Plus à gauche, les sénateurs Bernie Sanders et Elizabeth Warren ont connu des fortunes diverses mais entameront 2020 ex-eaquo, avec un score situé entre 15 et 20% des intentions de vote.Si Bernie Sanders a vu ses scores dans les sondages quasiment inchangés depuis un an, Elizabeth Warren a bénéficié pendant des mois d’un véritable élan, passant de 5% à 27% dans les intentions de vote avant de retomber aux alentours de 18%.
La sénatrice du Massachusetts a su séduire de nombreux électeurs libéraux grâce notamment à ses plans de lutte contre la corruption et de suppression de la dette estudiantine. Toutefois, elle a été victime de son propre succès, ses adversaires ricochant sur son soutien pour la couverture santé universelle, jugé particulièrement onéreux.

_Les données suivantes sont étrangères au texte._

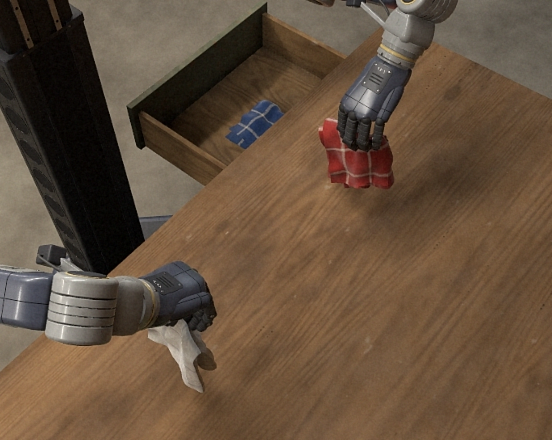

Medicare for All est en effet l’une des questions les plus souvent évoquées lors des débats, et celle où les lignes sont les plus clairement creusées entre les nombreux prétendants à la Maison Blanche. D’un côté, Joe Biden, Pete Buttigieg, Corey Booker ou encore Amy Klobuchar sont partisans du renforcement de l’option publique en s’appuyant sur l’Affordable Care Act, dit "Obamacare", tout en permettant aux patients de maintenir leur assurance maladie privée, si tel est leur choix.
De l’autre, Bernie Sanders et Elizabeth Warren veulent mettre en place une couverture santé universelle en supprimant les assurances privées afin de réduire les coûts prohibitifs du système de santé américain, le tout accompagné de hausses d’impôts pour les plus riches.
Pour sa part, le milliardaire Michael Bloomberg, qui ne pourra pas participer au scrutin de l’Iowa en raison de son arrivée tardive dans la primaire, espère s’appuyer sur son immense fortune pour rattraper son retard grâce à une campagne de publicité tout azimut.
A deux mois du premier scrutin, entre Biden, Buttigieg, Sanders et Warren, beaucoup d'électeurs démocrates n'ont pas encore arrêté leur choix. Car pour bon nombre d'entre eux, si les différences des programmes politiques sont un facteur déterminant, le plus important reste toujours d'élire celui ou celle qui sera à même de priver l'actuel locataire de la Maison Blanche d'un second mandat. Une tâche loin d'être aisée.